The San Diego website has been updated to reflect the new hybrid conference (https://global21.oceansconference.org). This also includes an updated exhibitor floor plan that provides a more efficient interaction between the exhibitors and attendees. Our call for papers has also been issued. The technical program will provide in-person presentations, which are also uploaded to the virtual program site, for those who can attend in San Diego; for those authors who cannot attend in San Diego, they will also have the ability to upload their presentations to the virtual program site. All registered attendees will have access to all technical papers and events that have been uploaded.
Global OCEANS 2021 Porto
The Global OCEANS 2021: San Diego – Porto virtual conference will provide lively presentations and discussions on oceans-related issues and the ability to experience the magic of the oceans spanning centuries of maritime history. The Porto virtual conference will complement the in-person San Diego portion of this hybrid event, providing a method for everyone to participate regardless of any travel issues. Our Porto themes are:
・Opening the Ocean Frontier: A New Age of Discoveries
・Ocean science and technology for the benefit of humankind.
The innovative Global OCEANS 2021 Porto program will include technical sessions, invited sessions on specialized topics, plenary sessions, a student poster competition, outreach and media sessions, discussion panels, live feeds, and virtual exhibits. Global OCEANS 2021 Porto is all about connecting the world-wide community with the goals of opening the ocean frontier at the dawn of a new age of discoveries for the benefit of mankind. There will be new forms of participation, namely of young students and researchers from distant communities bordering the world’s oceans, thus reinforcing the global dimension of the event.

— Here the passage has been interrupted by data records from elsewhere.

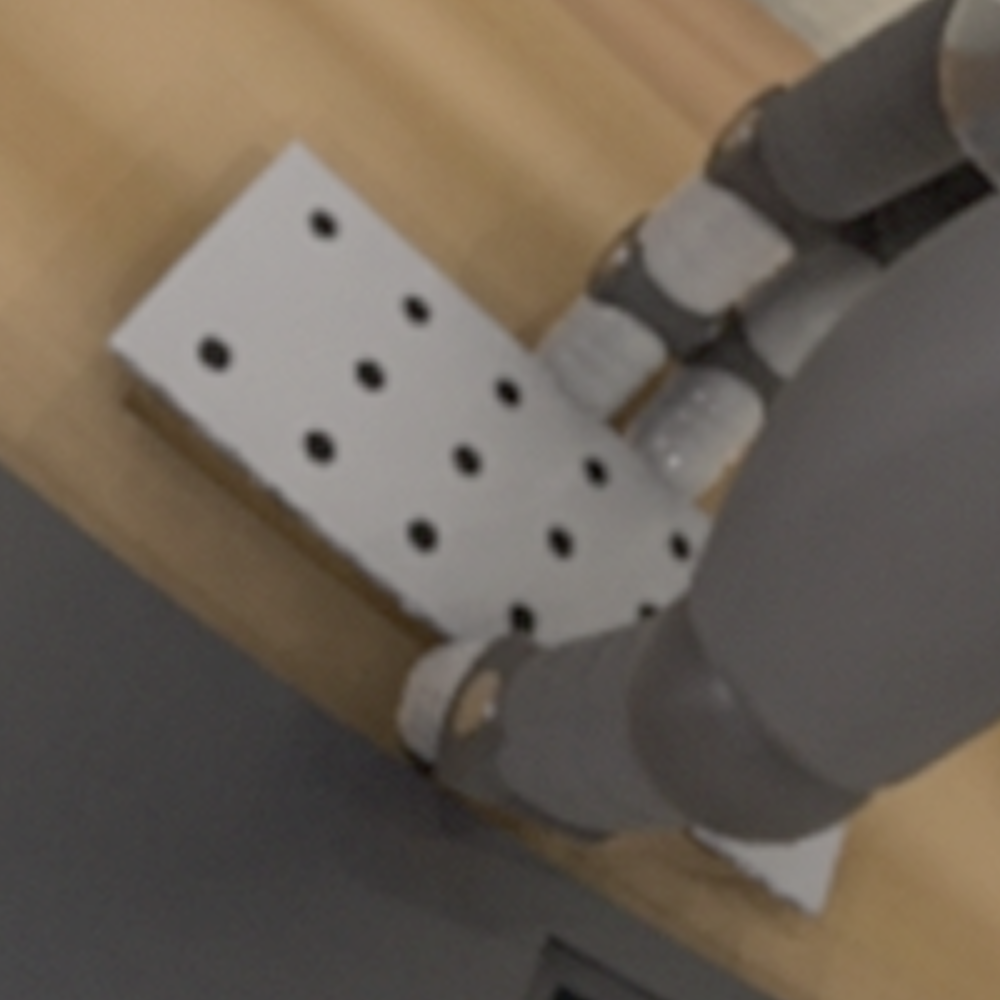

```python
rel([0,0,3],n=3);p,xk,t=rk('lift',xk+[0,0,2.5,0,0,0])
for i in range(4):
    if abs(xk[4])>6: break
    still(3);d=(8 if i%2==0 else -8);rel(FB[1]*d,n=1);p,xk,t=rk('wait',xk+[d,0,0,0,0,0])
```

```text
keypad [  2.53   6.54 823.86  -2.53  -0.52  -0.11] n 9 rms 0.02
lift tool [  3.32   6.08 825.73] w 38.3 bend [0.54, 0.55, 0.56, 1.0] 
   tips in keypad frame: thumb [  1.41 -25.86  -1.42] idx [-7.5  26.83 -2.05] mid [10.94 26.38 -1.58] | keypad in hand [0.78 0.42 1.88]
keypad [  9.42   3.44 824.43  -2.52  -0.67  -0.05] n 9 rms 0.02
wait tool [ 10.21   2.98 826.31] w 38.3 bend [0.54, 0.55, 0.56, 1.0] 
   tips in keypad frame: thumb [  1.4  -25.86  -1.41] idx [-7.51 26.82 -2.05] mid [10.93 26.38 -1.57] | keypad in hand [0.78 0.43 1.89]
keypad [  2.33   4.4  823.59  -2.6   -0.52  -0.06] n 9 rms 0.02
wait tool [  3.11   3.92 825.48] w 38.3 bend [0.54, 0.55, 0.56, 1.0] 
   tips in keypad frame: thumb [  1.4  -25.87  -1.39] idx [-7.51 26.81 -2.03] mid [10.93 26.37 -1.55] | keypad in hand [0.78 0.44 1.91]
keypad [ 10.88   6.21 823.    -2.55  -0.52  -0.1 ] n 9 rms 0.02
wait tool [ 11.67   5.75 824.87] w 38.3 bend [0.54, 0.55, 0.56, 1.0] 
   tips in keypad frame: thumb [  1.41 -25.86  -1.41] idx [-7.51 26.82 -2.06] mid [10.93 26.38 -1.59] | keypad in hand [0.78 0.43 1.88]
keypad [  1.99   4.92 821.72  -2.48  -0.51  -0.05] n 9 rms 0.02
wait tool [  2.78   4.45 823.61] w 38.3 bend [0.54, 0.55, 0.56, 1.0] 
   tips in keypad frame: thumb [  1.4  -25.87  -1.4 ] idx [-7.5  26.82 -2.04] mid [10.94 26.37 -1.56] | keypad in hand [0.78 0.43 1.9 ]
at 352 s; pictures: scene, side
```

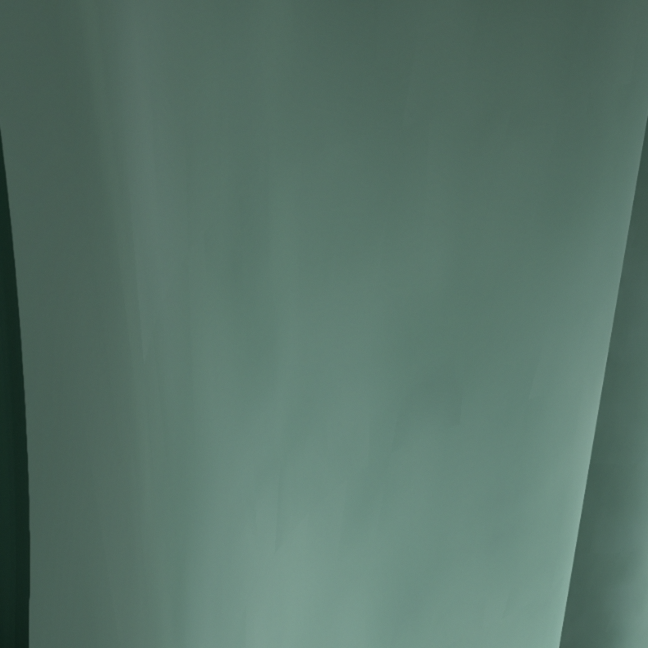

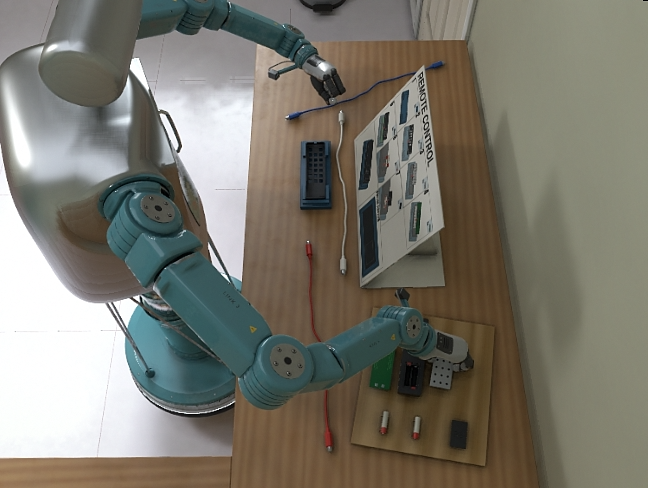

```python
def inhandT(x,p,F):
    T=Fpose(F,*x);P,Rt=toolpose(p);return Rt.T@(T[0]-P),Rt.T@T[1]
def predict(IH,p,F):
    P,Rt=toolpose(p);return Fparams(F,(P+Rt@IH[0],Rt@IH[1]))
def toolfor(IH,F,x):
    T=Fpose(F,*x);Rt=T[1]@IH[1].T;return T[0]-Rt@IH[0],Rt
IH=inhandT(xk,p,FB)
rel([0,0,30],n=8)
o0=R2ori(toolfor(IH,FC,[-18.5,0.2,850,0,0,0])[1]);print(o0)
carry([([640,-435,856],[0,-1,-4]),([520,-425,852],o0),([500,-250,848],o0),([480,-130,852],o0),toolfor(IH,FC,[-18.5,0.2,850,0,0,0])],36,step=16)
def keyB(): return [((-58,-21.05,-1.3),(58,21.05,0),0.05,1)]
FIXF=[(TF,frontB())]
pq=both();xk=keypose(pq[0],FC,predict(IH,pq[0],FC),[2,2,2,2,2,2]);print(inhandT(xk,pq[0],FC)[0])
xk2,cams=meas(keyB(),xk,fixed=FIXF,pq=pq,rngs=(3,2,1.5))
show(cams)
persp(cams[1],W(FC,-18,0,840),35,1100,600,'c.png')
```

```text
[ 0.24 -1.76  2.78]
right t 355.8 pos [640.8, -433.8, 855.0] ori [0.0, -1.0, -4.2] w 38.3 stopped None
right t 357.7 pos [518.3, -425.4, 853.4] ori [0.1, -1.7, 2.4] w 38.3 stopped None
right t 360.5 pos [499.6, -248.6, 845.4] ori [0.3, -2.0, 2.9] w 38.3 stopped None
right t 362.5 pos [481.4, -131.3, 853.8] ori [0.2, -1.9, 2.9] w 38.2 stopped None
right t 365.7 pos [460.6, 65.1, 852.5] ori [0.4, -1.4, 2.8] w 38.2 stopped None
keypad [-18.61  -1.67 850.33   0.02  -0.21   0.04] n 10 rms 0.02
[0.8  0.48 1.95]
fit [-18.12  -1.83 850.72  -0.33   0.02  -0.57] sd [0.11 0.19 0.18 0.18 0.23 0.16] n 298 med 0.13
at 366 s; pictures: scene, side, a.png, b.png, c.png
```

Global OCEANS 2021 San Diego
For those attending the in-person portion of the hybrid conference, the Global OCEANS 2021 San Diego committee invites you to beautiful San Diego to participate in the world’s most prestigious, comprehensive, and diverse conference and exposition regarding our most critical resource—the oceans. Coordinated with the kickoff of the United Nations “Decade of Ocean Science (2021-2030), this will be the 8th time the OCEANS conference has come to San Diego, a venue that has consistently provided the largest and most successful OCEANS conferences ever.
Global OCEANS 2021 San Diego will be an in-person event and will expand significantly in scope, bringing together key international industry and government stakeholders, focusing on investment plans/strategies during the upcoming five years as well as emerging technologies, new science and research initiatives, and the latest in commercial products.

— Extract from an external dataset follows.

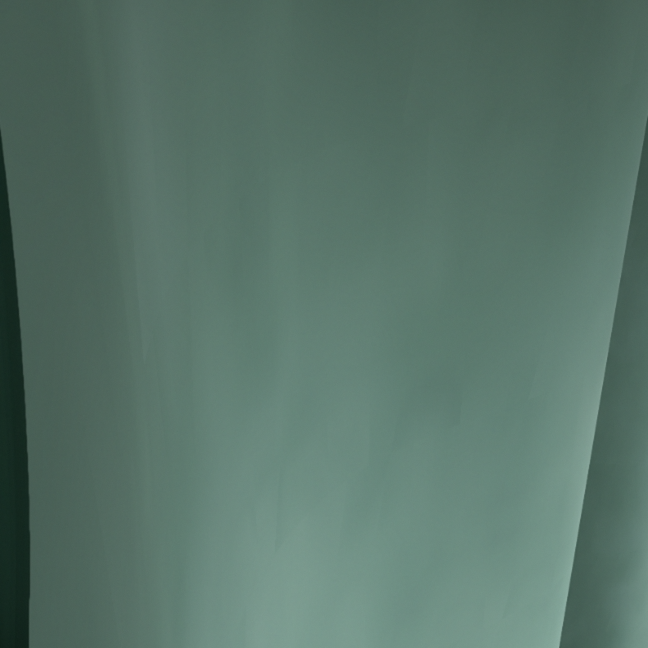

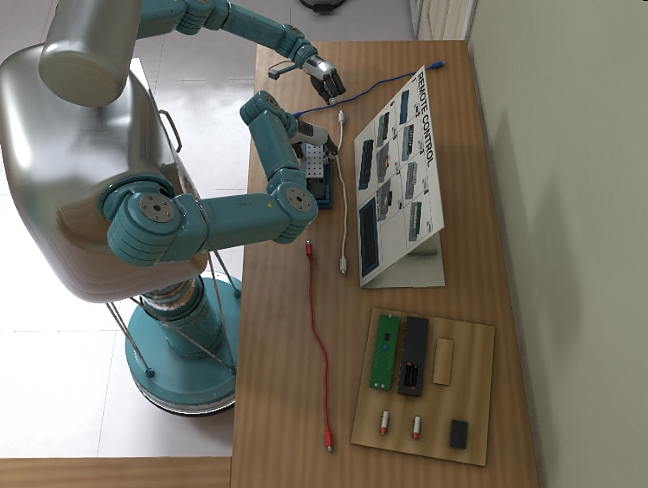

In addition to the excellent technical program for which OCEANS is well known, Global OCEANS 2021 San Diego will be structured with three key underlying categories of interest to all attendees:
・“InFocus” – on the latest in new and emerging technologies
・“InQuire” – on innovative research and science
・“InVest” – investment strategies and spending priorities from high-level stakeholders and officials from the U.S. and international governments, the oil and gas industry, Departments of Defense and Energy, local and federal regulatory agencies and a wide range of ocean industries.
The theme for Global OCEANS 2021 San Diego is “Sustaining our Oceans . . . Sustaining our Future,” reflecting on the critical nature and importance of our industry and its sustaining technologies. New Technical tracks will include Artificial Intelligence (AI), the great challenge of Data Management, Arctic and Antarctic exploration, and will present emerging technologies for ocean stewardship, food supply production and management, national defense, energy production, and overall management of the oceans and waterways. Assuring a successful conference will be committee members from the highly successful 2013 and 2003 San Diego OCEANS conferences along with new, influential and highly capable technical, academic and business leaders. Your Global OCEANS committee is working diligently to bring together influential buyers, investors, stakeholders, industry experts, and innovators from government agencies, industry, and academia.

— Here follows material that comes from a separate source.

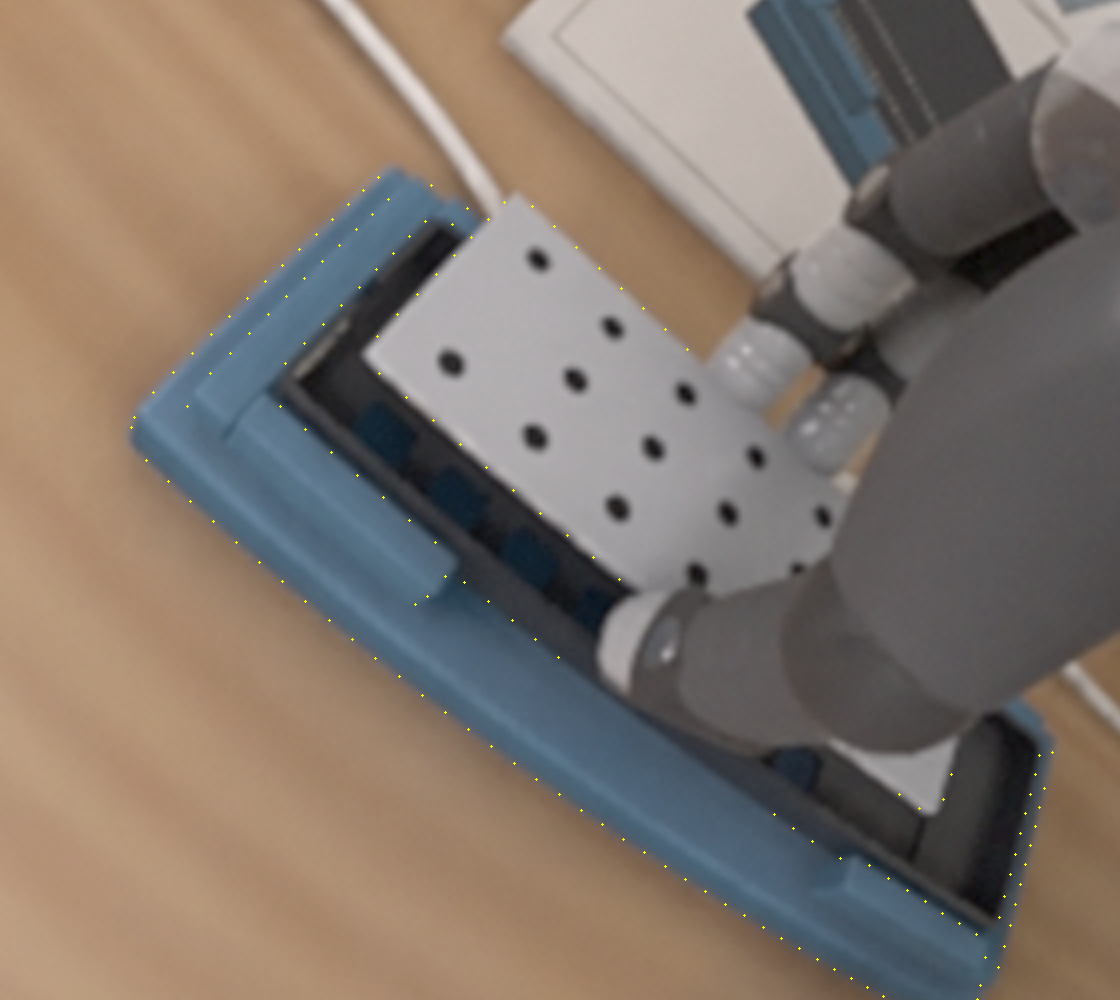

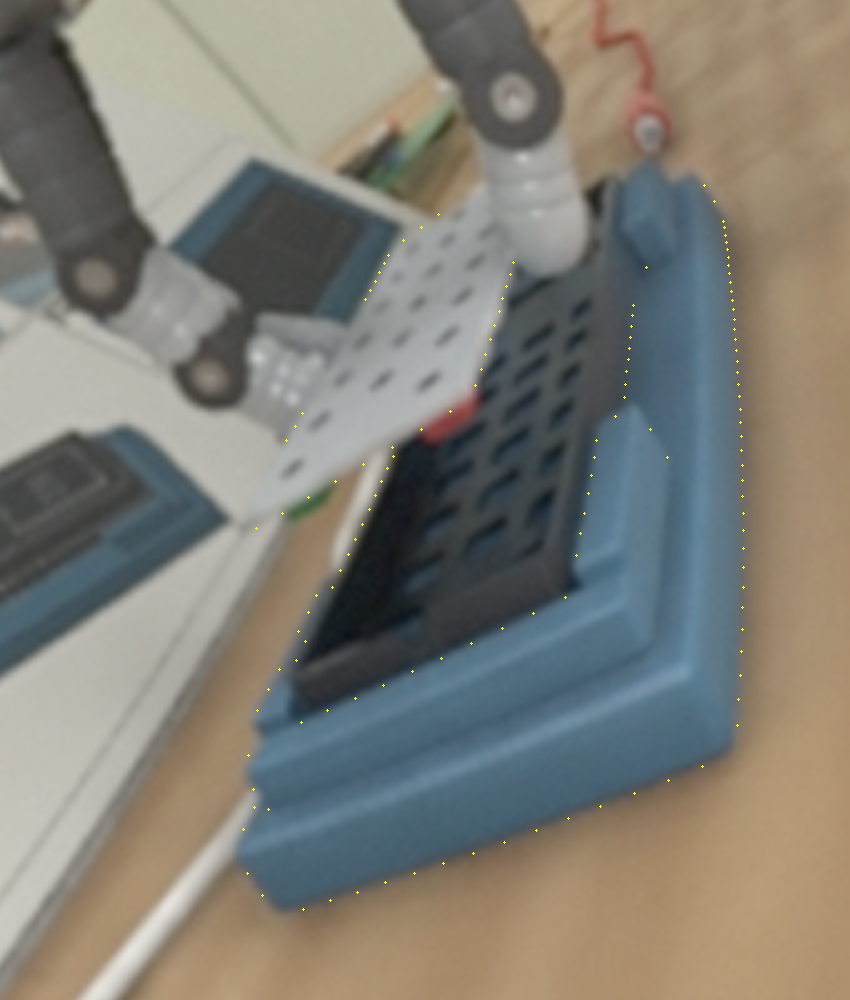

The OCEANS conferences, jointly sponsored by the IEEE Oceanic Engineering Society (IEEE/OES) and the Marine Technology Society (MTS), attract thousands of attendees and hundreds of exhibitors every year. These international conferences are a major forum for scientists, engineers and those with an interest in the oceans to gather and exchange their knowledge and ideas regarding the future of the world’s oceans. In addition, the in-person Global OCEANS 2021 San Diego event will include a two-night film festival and weekend golf tourney to kick-off the week’s activities that will also include additional educational sessions and a gala banquet. For a photographic taste of the OCEANS 2012 San Diego conference, visit the Blast from the Past in this issue of the Beacon.
Whether joining the Global OCEANS 2021: San Diego – Porto conference virtually, or in-person, we look forward to once again giving you access to the world’s latest technology. See you in September.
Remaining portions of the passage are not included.